Category: Political News,Politics

Three mothers of children with special educational needs have won a landmark case after taking a council to the High Court over budget cuts.

The women, who cannot be named for legal reasons, challenged Bristol City Council over £5m cuts to the Special Education Needs and Disabilities (SEND) budget.

The High Court ordered the council to reverse the cuts, with Judge Barry Cotter QC telling the local authority that it had acted unlawfully and there was no need for a reduction.

Judge Cotter said the council had “no regard” for children’s welfare and was only interested in balancing the books.

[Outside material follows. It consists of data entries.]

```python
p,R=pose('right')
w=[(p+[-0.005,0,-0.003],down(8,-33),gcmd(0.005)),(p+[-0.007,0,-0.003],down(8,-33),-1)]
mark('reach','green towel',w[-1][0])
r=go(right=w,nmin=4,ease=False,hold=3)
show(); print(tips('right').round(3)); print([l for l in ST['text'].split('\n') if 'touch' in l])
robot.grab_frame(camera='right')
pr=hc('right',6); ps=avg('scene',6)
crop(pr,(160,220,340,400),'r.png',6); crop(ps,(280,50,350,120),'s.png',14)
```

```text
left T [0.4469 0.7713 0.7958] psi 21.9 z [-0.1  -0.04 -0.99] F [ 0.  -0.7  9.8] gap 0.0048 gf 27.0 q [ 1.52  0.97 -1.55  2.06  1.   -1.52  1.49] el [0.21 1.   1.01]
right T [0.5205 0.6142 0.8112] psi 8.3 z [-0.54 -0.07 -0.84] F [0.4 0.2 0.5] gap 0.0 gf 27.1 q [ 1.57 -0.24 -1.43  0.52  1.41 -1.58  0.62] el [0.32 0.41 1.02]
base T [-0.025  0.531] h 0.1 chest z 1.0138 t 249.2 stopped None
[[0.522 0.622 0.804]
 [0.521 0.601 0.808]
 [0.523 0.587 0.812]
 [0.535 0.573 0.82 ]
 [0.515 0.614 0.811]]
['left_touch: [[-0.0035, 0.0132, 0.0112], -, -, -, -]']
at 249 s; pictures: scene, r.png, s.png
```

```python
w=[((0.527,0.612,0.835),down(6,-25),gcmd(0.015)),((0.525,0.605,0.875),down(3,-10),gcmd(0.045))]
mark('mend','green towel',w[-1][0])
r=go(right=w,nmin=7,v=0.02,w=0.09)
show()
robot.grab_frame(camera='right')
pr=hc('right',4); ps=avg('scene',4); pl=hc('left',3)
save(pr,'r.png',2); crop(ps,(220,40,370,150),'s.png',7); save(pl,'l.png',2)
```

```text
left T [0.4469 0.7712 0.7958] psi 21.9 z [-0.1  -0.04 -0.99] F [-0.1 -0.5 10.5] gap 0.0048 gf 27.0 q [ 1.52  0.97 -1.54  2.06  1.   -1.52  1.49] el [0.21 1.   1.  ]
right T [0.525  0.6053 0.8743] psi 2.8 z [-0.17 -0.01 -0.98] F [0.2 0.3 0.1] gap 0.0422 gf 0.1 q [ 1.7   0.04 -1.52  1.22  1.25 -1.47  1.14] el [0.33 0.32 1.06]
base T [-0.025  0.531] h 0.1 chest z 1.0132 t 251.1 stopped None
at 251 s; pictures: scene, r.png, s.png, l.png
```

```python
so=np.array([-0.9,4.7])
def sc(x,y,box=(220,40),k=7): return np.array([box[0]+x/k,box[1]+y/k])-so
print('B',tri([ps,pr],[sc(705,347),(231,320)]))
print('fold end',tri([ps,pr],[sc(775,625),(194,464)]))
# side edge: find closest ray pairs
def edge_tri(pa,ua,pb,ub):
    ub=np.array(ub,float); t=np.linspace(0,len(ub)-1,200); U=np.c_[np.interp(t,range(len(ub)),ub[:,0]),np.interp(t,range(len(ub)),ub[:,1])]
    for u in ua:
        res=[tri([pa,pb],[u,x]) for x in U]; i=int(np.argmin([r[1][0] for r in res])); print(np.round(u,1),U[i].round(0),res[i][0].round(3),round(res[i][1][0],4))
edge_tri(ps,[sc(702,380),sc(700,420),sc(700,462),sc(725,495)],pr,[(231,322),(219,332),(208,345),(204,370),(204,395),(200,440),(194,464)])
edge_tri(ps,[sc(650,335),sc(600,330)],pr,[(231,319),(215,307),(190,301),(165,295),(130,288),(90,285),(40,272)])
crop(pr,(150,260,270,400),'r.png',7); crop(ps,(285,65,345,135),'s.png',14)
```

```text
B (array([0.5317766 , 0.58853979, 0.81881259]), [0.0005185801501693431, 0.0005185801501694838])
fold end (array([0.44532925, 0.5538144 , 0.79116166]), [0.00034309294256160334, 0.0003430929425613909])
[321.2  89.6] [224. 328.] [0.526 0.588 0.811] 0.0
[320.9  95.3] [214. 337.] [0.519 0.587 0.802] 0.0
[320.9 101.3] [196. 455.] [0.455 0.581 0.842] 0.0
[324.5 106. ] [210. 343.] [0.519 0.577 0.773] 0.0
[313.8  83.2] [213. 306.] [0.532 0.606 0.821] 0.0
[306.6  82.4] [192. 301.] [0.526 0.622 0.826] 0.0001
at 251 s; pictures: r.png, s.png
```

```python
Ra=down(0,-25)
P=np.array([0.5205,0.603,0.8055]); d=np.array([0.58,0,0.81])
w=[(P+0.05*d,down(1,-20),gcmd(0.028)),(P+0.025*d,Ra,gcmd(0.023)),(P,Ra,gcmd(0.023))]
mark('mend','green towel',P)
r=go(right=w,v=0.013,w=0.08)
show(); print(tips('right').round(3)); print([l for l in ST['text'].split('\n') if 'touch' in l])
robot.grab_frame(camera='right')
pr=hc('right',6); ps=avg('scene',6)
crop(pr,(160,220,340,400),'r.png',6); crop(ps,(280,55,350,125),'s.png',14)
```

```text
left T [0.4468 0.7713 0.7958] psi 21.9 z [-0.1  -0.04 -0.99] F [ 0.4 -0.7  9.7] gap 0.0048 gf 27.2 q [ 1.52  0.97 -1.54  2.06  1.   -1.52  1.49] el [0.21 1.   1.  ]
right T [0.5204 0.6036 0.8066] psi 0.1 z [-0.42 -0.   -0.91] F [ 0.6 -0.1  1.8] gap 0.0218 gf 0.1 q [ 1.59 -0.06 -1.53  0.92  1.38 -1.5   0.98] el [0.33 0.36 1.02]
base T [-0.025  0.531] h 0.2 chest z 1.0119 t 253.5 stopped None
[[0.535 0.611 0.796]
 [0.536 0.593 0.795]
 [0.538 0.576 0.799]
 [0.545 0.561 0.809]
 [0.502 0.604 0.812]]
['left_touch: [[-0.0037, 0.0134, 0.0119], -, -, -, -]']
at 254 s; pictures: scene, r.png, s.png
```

He said: “There is no evidence, from the extensive paperwork evidencing the defendant’s [council] decision-making process, that members of the council had any regard to the need to safeguard and promote the welfare of children, still less ‘actively promote’ children’s welfare, when making the decision to proceed with the proposed savings.

“Indeed, the decision-making process appears to be driven entirely from the standpoint of ensuring a balanced budget by 2020/21.”

In the judgement, he added: “The relief sought by the claimants [parents] is a squashing order in relation to the High Needs Block budget allocation.

“In my judgement, this form of relief is proportionate, as it requires the defendant [Bristol City Council] to reconsider its funding allocation in this area in the light of the resources available at the material time, without disturbing other aspects of the budget or in particular the council tax calculation and without the court telling the defendant how its resources should be expended.”

It is the first such case in the country. 

Councillor Craig Cheney, deputy mayor for finance, said the council was disappointed at the decision and would decide what to do next.

He said: “We want to stand united with local families and schools in highlighting the national fund.

“It always was and remains our intention to work closely with everyone affected wherever required, considering carefully the details of how we might reduce spending and deliver SEND services within the grant given by government.

“The large pressure on our SEND budget is due to the increasing demand and complexity of children and young people’s needs, but mostly because we do not get enough money from government in this area.”

Speaking before the decision was made, one of the mothers said her child had been excluded to the point he was attending school just a handful of days a term because of a lack of support.

She said she did not want other parents to go through the same struggle, and that she had been “fobbed off” by the council too many times.

Mr Cheney added: “We must still consider how this issue can be resolved.

“We will continue to make the case to government for a sustainable, long term funding source whilst we work with local families, young people and education settings on the way forward for SEND services in Bristol.”